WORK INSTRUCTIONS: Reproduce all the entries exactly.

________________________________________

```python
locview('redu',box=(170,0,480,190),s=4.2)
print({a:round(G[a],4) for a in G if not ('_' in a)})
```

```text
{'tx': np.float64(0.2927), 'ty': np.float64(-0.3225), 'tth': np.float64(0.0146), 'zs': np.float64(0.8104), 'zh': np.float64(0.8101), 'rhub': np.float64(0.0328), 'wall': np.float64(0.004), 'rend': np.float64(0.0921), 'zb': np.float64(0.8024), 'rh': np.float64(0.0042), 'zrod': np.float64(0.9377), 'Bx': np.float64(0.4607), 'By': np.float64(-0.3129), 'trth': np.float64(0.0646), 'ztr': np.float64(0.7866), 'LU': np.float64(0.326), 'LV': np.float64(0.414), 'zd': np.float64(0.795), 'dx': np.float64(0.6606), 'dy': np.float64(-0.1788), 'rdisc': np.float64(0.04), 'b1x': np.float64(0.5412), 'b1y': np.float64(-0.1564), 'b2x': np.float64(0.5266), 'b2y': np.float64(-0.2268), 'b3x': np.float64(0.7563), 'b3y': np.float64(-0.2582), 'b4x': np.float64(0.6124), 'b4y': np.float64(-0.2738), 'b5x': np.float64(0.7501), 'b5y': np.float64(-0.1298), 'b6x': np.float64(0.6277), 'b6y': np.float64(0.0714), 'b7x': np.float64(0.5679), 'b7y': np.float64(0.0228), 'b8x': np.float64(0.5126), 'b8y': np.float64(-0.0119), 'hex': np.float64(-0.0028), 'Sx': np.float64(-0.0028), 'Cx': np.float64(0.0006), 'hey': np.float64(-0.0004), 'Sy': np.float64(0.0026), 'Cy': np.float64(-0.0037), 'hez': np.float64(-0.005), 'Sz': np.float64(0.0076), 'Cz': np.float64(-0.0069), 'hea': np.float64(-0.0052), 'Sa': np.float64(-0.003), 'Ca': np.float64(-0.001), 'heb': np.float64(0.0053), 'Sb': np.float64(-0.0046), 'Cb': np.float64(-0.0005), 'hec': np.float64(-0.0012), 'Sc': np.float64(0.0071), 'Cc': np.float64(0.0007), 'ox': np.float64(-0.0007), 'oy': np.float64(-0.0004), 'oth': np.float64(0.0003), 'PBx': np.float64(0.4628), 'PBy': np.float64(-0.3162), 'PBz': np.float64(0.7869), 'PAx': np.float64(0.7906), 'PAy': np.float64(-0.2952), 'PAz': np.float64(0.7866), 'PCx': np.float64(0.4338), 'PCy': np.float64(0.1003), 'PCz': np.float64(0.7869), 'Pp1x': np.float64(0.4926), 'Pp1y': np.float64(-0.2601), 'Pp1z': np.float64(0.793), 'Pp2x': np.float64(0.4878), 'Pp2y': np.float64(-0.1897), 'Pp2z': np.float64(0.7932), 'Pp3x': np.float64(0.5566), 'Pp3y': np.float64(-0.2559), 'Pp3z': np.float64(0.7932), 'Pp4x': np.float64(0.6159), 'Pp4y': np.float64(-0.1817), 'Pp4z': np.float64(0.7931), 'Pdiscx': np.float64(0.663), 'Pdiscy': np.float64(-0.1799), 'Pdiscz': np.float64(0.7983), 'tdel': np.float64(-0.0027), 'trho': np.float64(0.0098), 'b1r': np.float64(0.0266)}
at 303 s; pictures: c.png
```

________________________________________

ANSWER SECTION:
```python
locview('redu',box=(170,0,480,190),s=4.2)
print({a:round(G[a],4) for a in G if not ('_' in a)})
```

```text
{'tx': np.float64(0.2927), 'ty': np.float64(-0.3225), 'tth': np.float64(0.0146), 'zs': np.float64(0.8104), 'zh': np.float64(0.8101), 'rhub': np.float64(0.0328), 'wall': np.float64(0.004), 'rend': np.float64(0.0921), 'zb': np.float64(0.8024), 'rh': np.float64(0.0042), 'zrod': np.float64(0.9377), 'Bx': np.float64(0.4607), 'By': np.float64(-0.3129), 'trth': np.float64(0.0646), 'ztr': np.float64(0.7866), 'LU': np.float64(0.326), 'LV': np.float64(0.414), 'zd': np.float64(0.795), 'dx': np.float64(0.6606), 'dy': np.float64(-0.1788), 'rdisc': np.float64(0.04), 'b1x': np.float64(0.5412), 'b1y': np.float64(-0.1564), 'b2x': np.float64(0.5266), 'b2y': np.float64(-0.2268), 'b3x': np.float64(0.7563), 'b3y': np.float64(-0.2582), 'b4x': np.float64(0.6124), 'b4y': np.float64(-0.2738), 'b5x': np.float64(0.7501), 'b5y': np.float64(-0.1298), 'b6x': np.float64(0.6277), 'b6y': np.float64(0.0714), 'b7x': np.float64(0.5679), 'b7y': np.float64(0.0228), 'b8x': np.float64(0.5126), 'b8y': np.float64(-0.0119), 'hex': np.float64(-0.0028), 'Sx': np.float64(-0.0028), 'Cx': np.float64(0.0006), 'hey': np.float64(-0.0004), 'Sy': np.float64(0.0026), 'Cy': np.float64(-0.0037), 'hez': np.float64(-0.005), 'Sz': np.float64(0.0076), 'Cz': np.float64(-0.0069), 'hea': np.float64(-0.0052), 'Sa': np.float64(-0.003), 'Ca': np.float64(-0.001), 'heb': np.float64(0.0053), 'Sb': np.float64(-0.0046), 'Cb': np.float64(-0.0005), 'hec': np.float64(-0.0012), 'Sc': np.float64(0.0071), 'Cc': np.float64(0.0007), 'ox': np.float64(-0.0007), 'oy': np.float64(-0.0004), 'oth': np.float64(0.0003), 'PBx': np.float64(0.4628), 'PBy': np.float64(-0.3162), 'PBz': np.float64(0.7869), 'PAx': np.float64(0.7906), 'PAy': np.float64(-0.2952), 'PAz': np.float64(0.7866), 'PCx': np.float64(0.4338), 'PCy': np.float64(0.1003), 'PCz': np.float64(0.7869), 'Pp1x': np.float64(0.4926), 'Pp1y': np.float64(-0.2601), 'Pp1z': np.float64(0.793), 'Pp2x': np.float64(0.4878), 'Pp2y': np.float64(-0.1897), 'Pp2z': np.float64(0.7932), 'Pp3x': np.float64(0.5566), 'Pp3y': np.float64(-0.2559), 'Pp3z': np.float64(0.7932), 'Pp4x': np.float64(0.6159), 'Pp4y': np.float64(-0.1817), 'Pp4z': np.float64(0.7931), 'Pdiscx': np.float64(0.663), 'Pdiscy': np.float64(-0.1799), 'Pdiscz': np.float64(0.7983), 'tdel': np.float64(-0.0027), 'trho': np.float64(0.0098), 'b1r': np.float64(0.0266)}
at 303 s; pictures: c.png
```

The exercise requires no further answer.